In 2014, MacLennan delivered the Hamish Henderson Lecture at Edinburgh City Chambers, as part of the Carrying Stream Festival, a celebration of Henderson's life and legacy. Her lecture was entitled Hamish, My Big Pal. She delivered the Angus "Ease" Macleod Memorial Lecture in 2022, entitled Buaidh Bàrdachd (The Power of Poetry).

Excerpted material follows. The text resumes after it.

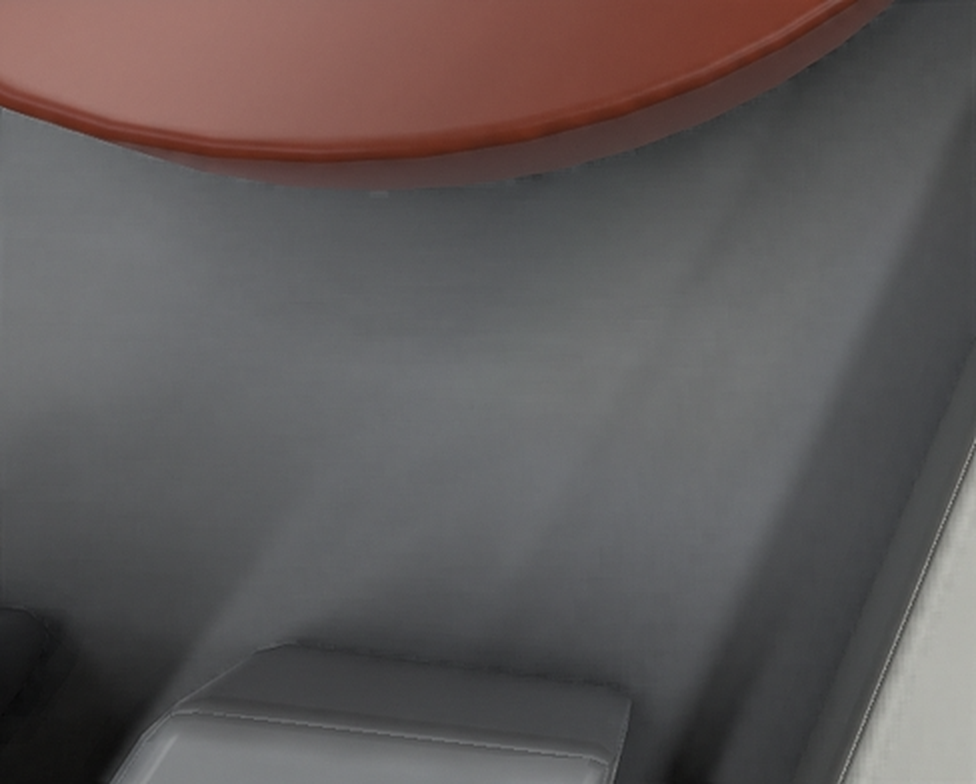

She is part of the Metagama, An Atlantic Odyssey ensemble, a stage show premiered in 2023 and since touring around Scotland. It explores the migration of young people from the Isle of Lewis to Canada on board the SS Metagama in 1923, and the impact on those that left and those left behind. A soundtrack of the production was recorded in 2025.

== Music ==
- 1961 – By Mormond Braes (EP), with Robin Gray, Topic Records TOP68
- 1963 – "Gaelic Song", on Edinburgh Folk Festival Vol. 1 (various artists), Decca. From the sleeve notes: "This lovely slow air is sung by DOLINA MACLENNAN. Born in the island of Lewis, Dolina is a young singer of rare quality and power who has been singing in English and Gaelic in Edinburgh for several years."
- 1964 – "Mouth Music", on Edinburgh Folk Festival Vol. 2 (compilation), Decca
- 1976 – "Freedom Come All Ye" (with Andy Hunter), on Freedom Come All Ye - The Poems and Songs of Hamish Henderson (various artists), Claddagh Records
- 2006 – "Fil U O Ru Hu O", "Hug O Ran O Ru", "Port A Beul", "Bratach Bana" (with Robin Gray), on Bonnie Lass Come O'er the Burn (various artists), Topic Records
- 2017 – featured on the album Gràdh is Gonadh – Guth ag aithris (Love and Loss – A Lone Voice) by Christine Primrose, Temple Records
- 2018 – "Tha Mi Duilich", on Scotland's Voices (various artists)
- 2025 – "The Letter", on Metagama - An Atlantic Odyssey (various artists). Eligible for Scottish Album of the Year Award 2026

== Awards and recognition ==

- Saltire Society Fletcher of Saltoun Award (2012)
- Services to Gaelic Award (2016)
- Scottish Traditional Music Hall of Fame (2016)
- Doctor honoris causa, University of Edinburgh (2016)

== Later life ==
MacLennan moved to Blair Atholl in highland Perthshire where she ran a guesthouse called Woodlands. She has also campaigned for Scottish independence. She performed at the Edinburgh Festival for the 60th consecutive year in 2018.

Her 80th birthday was celebrated in 2018 at the Blas festival, organised by Fèisean nan Gàidheal, and featuring Pàdruig Morrison, Christine Primrose, and Seasaidh Lexy.